Accuracy of Pointwise Intervals: As demonstrated in the simulation, standard Greenwood pointwise intervals become increasingly unreliable at the tail of the distribution where the risk set is small. This confirms the necessity of simultaneous bands for making global guarantees about system performance.

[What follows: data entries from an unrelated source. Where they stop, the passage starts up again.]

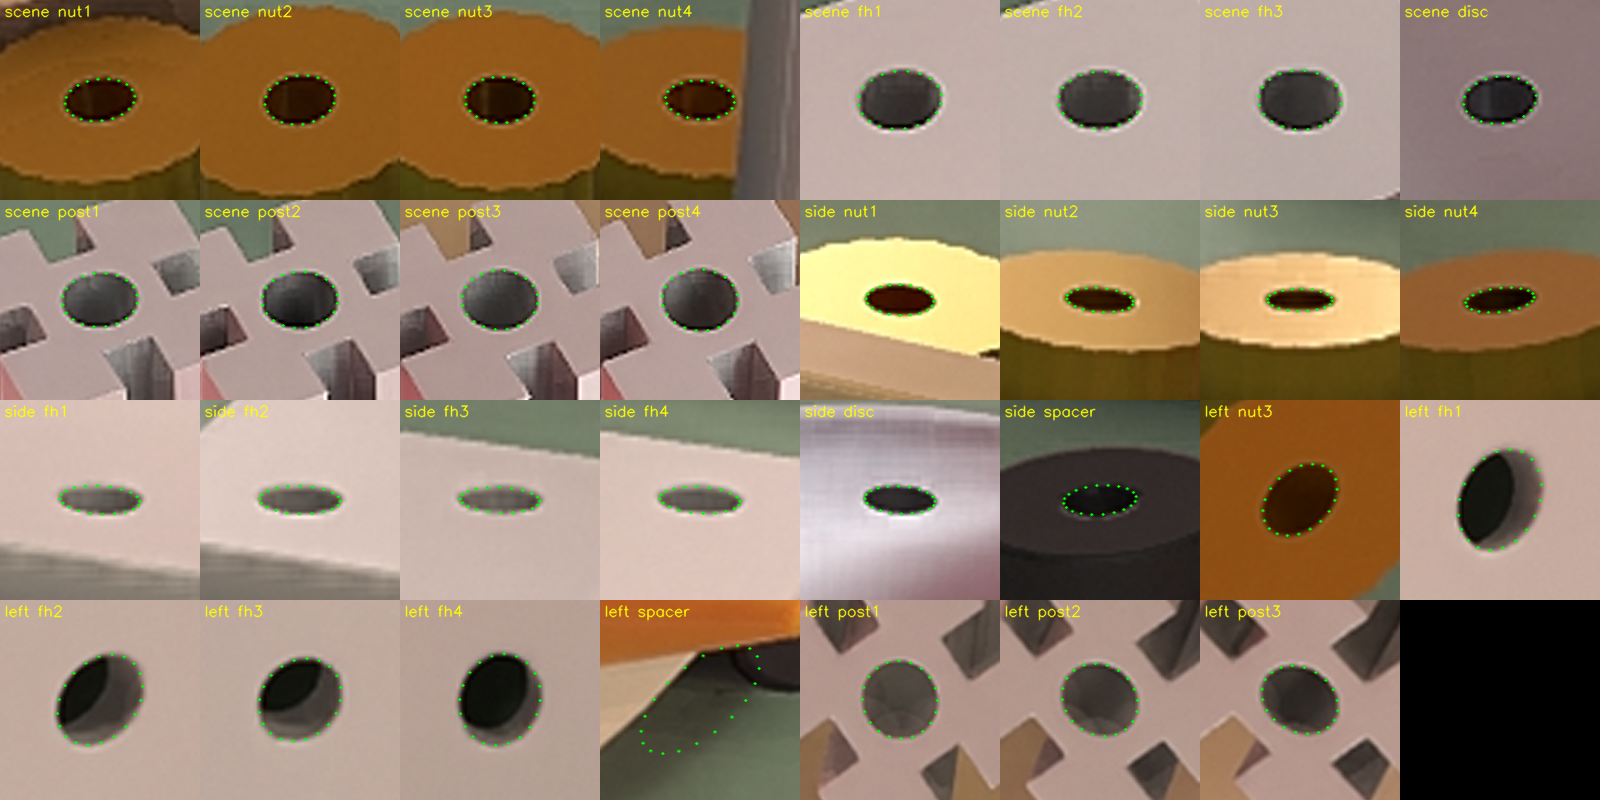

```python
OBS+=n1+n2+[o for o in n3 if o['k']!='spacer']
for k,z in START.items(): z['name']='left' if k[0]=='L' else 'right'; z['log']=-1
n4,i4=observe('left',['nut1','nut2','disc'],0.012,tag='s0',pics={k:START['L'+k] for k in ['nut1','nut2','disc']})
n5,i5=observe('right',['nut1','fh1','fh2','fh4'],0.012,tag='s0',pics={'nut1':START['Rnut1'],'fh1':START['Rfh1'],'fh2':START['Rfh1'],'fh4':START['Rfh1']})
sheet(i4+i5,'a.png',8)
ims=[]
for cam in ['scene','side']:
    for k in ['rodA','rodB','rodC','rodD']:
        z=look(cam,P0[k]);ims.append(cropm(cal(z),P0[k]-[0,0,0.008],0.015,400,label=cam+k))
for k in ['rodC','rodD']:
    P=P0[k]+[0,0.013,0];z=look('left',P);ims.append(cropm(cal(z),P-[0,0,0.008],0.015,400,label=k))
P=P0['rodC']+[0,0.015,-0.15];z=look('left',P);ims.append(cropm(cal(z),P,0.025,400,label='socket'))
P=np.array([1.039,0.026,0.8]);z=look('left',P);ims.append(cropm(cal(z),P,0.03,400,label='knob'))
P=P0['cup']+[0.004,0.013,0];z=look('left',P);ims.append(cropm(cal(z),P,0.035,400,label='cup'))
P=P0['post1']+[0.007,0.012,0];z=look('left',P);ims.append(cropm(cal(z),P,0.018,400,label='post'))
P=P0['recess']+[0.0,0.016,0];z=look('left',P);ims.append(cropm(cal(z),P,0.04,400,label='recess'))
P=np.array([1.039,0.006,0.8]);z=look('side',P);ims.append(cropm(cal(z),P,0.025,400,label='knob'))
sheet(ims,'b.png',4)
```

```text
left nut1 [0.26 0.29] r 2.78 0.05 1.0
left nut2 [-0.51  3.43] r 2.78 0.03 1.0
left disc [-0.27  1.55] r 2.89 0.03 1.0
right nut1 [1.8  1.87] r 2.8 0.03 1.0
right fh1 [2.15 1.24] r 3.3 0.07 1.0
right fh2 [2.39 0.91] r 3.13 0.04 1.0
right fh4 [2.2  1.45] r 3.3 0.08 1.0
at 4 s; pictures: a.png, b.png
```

Performance Comparison: Across both the Simulation Study (\(n=500\)) and the Real Data Analysis (\(n=228\)), the Borell-TIS method consistently produced narrower confidence bands compared to the Bootstrap approach.
Trade-offs:
For datasets with moderate to large sample sizes (\(n > 200\)), the Borell-TIS approach is highly recommended. It provides rigorous probabilistic guarantees with superior precision and computational speed. The Bootstrap remains a valuable alternative for smaller sample sizes or complex censoring patterns where asymptotic normality may be in doubt.